Le New York Times, dans l’un de ses articles sur les provinces françaises, mentionnait que des gens se plaignaient de ne plus pouvoir se permettre d’emmener même leur femme au restaurant. C’est vraiment grave, mais cela justifie-t-il une bataille pour l’Iran ou le Venezuela et leur pillage subséquent, ou cela excuse-t-il le massacre de quelques centaines de milliers de nouveaux Papous de la Papouasie Occidentale ?

 

Je suggérerais quelque chose qui aiderait à convaincre les vrais internationalistes, ainsi que tous les citoyens du monde pillé, que le Mouvement des Gilets Jaunes ne se bat pas uniquement pour les avantages qui amélioreraient la vie des citoyens français, aux dépens beaucoup des autres partout dans le monde :

Ils devraient indiquer qu’ils comprennent ; qu’ils ne sont pas indifférents aux autres. Dire clairement qu’ils sont contre le capitalisme et l’impérialisme, contre le colonialisme et le pillage des populations et de leurs ressources dans absolument toutes les parties de notre planète !

Dire qu’ils sont pour la liberté, l’égalité et la fraternité de tous les êtres humains,pas seulement français !

Dire que c’est une vraie révolution, une vraie bataille pour améliorer le monde, pas seulement pour plus d’argent, des impôts moins élevés, et de meilleurs avantages exclusivement pour les personnes vivant en France !

Dire qu’ils n’accepteront jamais d’avantages ni d’argent supplémentaire s’ils provenaient de vols de ce qui restait aux pays pauvres et colonisés.
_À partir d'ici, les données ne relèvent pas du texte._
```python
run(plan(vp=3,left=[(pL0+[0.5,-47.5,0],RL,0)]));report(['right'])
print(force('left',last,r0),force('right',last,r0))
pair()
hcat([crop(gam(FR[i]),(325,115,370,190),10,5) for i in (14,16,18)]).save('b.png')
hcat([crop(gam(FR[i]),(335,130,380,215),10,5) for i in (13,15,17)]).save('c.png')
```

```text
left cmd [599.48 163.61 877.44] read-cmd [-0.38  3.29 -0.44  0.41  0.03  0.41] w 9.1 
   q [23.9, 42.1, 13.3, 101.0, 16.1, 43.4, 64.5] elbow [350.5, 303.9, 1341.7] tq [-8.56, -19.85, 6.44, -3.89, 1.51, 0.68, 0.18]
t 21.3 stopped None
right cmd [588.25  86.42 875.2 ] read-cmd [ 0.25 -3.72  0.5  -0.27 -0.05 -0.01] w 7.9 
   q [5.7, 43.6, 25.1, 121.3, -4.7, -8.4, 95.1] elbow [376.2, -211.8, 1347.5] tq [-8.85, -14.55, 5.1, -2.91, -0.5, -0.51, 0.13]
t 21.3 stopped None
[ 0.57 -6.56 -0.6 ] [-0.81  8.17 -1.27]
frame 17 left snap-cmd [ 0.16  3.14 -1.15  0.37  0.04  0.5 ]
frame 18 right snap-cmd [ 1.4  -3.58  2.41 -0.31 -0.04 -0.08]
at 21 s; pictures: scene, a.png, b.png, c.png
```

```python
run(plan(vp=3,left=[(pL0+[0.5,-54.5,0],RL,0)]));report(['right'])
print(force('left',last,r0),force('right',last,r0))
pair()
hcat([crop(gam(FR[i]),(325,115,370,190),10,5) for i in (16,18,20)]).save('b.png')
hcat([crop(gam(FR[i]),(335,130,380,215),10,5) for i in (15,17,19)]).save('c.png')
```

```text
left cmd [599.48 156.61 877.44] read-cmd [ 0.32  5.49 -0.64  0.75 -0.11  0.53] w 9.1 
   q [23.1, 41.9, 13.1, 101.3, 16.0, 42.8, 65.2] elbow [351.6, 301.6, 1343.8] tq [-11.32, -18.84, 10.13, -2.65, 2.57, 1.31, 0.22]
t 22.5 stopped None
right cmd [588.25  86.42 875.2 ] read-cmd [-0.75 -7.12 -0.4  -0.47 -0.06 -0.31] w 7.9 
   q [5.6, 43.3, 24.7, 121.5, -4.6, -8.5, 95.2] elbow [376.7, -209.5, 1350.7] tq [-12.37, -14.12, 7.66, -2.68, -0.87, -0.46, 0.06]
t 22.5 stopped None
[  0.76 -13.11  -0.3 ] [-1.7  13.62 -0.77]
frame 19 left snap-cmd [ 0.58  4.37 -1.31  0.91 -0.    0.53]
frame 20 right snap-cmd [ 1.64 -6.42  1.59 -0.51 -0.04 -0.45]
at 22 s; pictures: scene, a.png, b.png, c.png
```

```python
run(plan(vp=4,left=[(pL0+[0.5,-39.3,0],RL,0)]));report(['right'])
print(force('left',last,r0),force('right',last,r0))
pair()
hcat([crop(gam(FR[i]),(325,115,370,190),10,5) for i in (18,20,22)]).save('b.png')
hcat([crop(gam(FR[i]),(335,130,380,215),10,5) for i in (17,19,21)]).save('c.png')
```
S’ils disent tout cela, et s’ils démontrent qu’ils le pensent vraiment, alors je crierai Vive la Révolution ! et je les rejoindrai – les manifestants – sans réserve.

Mais jusqu’à ce qu’ils le fassent, jusqu’à ce que je sois convaincu que leur victoire ne nuirait pas à des millions d’autres personnes, je continuerai à être beaucoup plus préoccupé par les peuples du Vietnam et de la Papouasie, par l’Iran, l’Afrique, la Syrie ou le Moyen-Orient, que par le fait qu’une personne vivant en France rurale ne puisse pas inviter sa femme à dîner dans un restaurant.